5°) de mettre à la charge de l'Etat, le versement d'une somme de 2 000 euros à son conseil au titre de l'article 37 de la loi du 10 juillet 1991 relative à l'aide juridique et de l'article de L. 761-1 du code de justice administrative.

Vu les autres pièces du dossier.

Par une décision en date du 3 mars 2025, le bureau d'aide juridictionnelle près le tribunal judiciaire de Paris a rejeté la demande d'aide juridictionnelle de M. A.

Vu

- le code de l'entrée et du séjour des étrangers et du droit d'asile ;

- le code de justice administrative.

1. Aux termes de l'article R. 222-1 du code de justice administrative : " () les présidents de formation de jugement des tribunaux et des cours () peuvent, par ordonnance : / () 4º Rejeter les requêtes manifestement irrecevables, lorsque la juridiction n'est pas tenue d'inviter leur auteur à les régulariser () ".

2. En premier lieu, par une décision du 3 mars 2025, le bureau d'aide juridictionnelle près le tribunal judiciaire de Paris a rejeté la demande d'aide juridictionnelle de M. A. Ses conclusions tendant à ce que la cour lui accorde le bénéfice de l'aide juridictionnelle provisoire sont dès lors devenues sans objet.

3. En second lieu, aux termes de l'article R. 776-1 du code de justice administrative : " Conformément à l'article L. 776-1 du présent code, les modalités selon lesquelles sont présentés et jugés les recours formés devant la juridiction administrative contre les décisions relatives à l'entrée, au séjour et à l'éloignement des étrangers obéissent, lorsque les dispositions du code de l'entrée et du séjour des étrangers et du droit d'asile le prévoient, aux règles spéciales définies au livre IX du même code. ". Aux termes de l'article R. 911-8 du code de l'entrée et du séjour des étrangers et du droit d'asile : " Le délai d'appel est d'un mois.
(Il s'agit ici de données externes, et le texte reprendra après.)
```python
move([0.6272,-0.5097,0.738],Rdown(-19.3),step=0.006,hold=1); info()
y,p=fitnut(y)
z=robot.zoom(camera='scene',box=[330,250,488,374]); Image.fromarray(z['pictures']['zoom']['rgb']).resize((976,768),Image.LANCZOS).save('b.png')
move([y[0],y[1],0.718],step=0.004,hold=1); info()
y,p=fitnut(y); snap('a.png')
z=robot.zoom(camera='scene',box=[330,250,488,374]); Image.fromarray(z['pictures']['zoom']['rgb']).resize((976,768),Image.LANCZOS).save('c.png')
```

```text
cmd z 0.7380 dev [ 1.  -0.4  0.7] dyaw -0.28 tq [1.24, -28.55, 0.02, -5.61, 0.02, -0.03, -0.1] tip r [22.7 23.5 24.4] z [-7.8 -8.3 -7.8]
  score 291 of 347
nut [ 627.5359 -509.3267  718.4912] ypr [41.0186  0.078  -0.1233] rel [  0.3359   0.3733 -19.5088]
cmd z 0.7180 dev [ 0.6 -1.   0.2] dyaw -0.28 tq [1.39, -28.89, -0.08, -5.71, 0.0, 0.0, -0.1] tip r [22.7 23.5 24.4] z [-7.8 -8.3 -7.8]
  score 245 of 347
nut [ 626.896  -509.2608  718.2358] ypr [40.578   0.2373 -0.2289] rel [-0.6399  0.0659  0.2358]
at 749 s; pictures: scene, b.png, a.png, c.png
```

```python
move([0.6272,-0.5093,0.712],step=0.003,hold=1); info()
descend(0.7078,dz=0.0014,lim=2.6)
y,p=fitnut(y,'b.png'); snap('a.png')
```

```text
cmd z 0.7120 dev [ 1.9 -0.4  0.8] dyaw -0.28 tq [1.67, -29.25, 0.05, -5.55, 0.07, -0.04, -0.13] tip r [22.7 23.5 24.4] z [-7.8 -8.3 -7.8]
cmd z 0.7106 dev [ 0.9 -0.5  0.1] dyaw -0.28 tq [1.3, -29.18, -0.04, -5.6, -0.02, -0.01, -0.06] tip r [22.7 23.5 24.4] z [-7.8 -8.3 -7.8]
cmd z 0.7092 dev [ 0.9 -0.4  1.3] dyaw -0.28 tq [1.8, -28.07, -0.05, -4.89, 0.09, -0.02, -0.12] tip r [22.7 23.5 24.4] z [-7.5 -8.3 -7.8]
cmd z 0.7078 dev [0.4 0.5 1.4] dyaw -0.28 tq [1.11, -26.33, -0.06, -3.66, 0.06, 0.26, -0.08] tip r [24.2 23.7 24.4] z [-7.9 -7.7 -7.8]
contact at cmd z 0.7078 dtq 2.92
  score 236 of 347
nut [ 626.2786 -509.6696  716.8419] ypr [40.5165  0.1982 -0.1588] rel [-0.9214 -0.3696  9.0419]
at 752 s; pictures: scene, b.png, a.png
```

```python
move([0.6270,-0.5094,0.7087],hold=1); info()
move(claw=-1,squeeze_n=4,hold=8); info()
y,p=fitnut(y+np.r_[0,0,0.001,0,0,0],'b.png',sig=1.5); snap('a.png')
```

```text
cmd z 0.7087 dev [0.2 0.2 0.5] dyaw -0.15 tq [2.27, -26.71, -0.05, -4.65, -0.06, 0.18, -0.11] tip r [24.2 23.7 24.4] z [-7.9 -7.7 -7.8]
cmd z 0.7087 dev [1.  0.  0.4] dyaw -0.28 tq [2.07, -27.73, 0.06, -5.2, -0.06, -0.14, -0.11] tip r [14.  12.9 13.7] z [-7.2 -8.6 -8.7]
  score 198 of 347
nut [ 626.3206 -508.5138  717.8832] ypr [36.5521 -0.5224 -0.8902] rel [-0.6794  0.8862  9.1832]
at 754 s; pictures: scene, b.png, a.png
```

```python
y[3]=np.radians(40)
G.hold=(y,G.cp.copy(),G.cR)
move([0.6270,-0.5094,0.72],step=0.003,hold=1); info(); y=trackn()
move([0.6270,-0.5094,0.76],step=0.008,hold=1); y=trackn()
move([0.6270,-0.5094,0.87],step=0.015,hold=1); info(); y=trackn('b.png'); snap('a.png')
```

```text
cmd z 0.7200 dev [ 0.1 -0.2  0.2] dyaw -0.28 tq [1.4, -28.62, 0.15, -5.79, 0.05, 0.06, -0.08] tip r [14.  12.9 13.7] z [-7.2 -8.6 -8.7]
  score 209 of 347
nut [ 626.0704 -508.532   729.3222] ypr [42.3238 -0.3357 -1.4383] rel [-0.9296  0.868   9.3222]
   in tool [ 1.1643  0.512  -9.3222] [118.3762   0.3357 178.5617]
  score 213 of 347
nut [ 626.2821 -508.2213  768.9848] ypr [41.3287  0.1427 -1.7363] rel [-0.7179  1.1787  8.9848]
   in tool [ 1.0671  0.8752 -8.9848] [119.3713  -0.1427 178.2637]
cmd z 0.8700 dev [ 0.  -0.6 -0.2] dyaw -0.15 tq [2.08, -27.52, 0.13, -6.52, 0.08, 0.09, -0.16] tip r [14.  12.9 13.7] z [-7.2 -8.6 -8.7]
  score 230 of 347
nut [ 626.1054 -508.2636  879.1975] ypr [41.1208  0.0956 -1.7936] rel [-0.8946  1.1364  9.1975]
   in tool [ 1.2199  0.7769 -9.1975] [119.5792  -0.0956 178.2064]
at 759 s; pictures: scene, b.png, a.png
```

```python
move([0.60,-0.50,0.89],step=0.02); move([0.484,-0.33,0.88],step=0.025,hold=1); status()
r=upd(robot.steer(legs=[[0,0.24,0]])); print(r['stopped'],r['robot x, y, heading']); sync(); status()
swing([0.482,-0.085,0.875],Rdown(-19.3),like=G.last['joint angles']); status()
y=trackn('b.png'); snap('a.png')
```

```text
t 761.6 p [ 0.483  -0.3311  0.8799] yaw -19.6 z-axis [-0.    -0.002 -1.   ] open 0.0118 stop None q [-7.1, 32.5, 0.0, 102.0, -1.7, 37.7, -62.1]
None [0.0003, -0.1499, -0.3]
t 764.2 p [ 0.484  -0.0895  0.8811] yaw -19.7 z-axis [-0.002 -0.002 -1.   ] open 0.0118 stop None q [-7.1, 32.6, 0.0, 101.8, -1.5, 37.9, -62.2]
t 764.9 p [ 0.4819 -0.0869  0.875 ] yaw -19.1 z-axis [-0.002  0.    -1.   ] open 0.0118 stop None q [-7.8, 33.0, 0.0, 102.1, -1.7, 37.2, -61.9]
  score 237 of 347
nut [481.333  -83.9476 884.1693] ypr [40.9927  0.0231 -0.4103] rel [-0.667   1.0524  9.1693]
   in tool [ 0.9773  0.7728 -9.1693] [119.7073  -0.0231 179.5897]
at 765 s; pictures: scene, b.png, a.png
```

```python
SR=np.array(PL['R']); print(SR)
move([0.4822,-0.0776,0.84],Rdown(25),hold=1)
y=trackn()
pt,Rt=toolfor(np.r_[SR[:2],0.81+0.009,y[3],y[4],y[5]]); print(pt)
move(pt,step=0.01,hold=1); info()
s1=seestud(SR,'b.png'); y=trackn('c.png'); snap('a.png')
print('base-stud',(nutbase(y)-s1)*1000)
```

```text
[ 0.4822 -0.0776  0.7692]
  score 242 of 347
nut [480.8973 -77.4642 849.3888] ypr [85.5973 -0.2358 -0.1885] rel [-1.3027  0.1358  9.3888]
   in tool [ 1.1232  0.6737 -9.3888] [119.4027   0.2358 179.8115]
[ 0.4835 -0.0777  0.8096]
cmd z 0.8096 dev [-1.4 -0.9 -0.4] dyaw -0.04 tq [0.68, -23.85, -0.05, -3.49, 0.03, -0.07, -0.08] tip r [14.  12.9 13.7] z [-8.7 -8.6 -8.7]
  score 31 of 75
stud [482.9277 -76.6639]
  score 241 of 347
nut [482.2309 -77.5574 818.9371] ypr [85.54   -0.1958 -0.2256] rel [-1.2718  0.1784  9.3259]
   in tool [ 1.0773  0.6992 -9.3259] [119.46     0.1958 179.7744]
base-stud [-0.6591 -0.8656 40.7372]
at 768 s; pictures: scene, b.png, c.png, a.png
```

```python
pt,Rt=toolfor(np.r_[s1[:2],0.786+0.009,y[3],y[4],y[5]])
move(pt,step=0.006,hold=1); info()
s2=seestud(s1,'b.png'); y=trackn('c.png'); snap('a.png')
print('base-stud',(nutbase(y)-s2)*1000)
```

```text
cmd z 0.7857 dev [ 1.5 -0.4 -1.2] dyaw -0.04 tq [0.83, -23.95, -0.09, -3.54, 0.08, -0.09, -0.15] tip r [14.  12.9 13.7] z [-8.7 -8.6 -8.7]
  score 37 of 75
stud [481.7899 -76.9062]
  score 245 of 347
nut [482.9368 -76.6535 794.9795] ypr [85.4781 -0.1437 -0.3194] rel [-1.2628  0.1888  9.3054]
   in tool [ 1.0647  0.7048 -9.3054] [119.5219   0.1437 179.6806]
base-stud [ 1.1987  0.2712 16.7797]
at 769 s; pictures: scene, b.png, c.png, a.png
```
Il court à compter du jour où le jugement a été notifié à la partie intéressée. Cette notification mentionne la possibilité de faire appel et le délai dans lequel cette voie de recours peut être exercée ".

4. Il ressort des pièces du dossier de première instance que le jugement du 11 septembre 2024 du tribunal administratif de Melun a été notifié à M. A par un courrier daté du même jour mentionnant le délai d'appel d'un mois. Ce courrier a été présenté le 16 septembre 2024 à son domicile mais n'a pas pu être distribué et a été retourné au greffe du tribunal avec la mention " pli avisé-non réclamé ". La requête de M. A n'a été enregistrée au greffe de la Cour que le 23 octobre 2024, soit après l'expiration du délai d'un mois résultant des dispositions précitées de l'article R. 911-8 du code de l'entrée et du séjour des étrangers et du droit d'asile. Elle est, dès lors, tardive et doit donc être rejetée comme manifestement irrecevable sur le fondement des dispositions précitées du 4° de l'article R. 222-1 du code de justice administrative.

ORDONNE :

Article 1er : Il n'y a plus lieu de statuer sur la demande d'admission provisoire à l'aide juridictionnelle présentée par M. A.

Article 2 : La requête de M. A est rejetée.

Article 3 : La présente ordonnance sera notifiée à M. D C A.

Copie en sera adressée au préfet de police.

Fait à Paris, le 6 mai 2025.

La présidente de la 2ème chambre

de la cour administrative d'appel de Paris,

Sylvie VIDAL

La République mande et ordonne au ministre d'Etat, ministre de l'intérieur en ce qui le concerne ou à tous commissaires de justice à ce requis en ce qui concerne les voies de droit commun contre les parties privées, de pourvoir à l'exécution de la présente décision.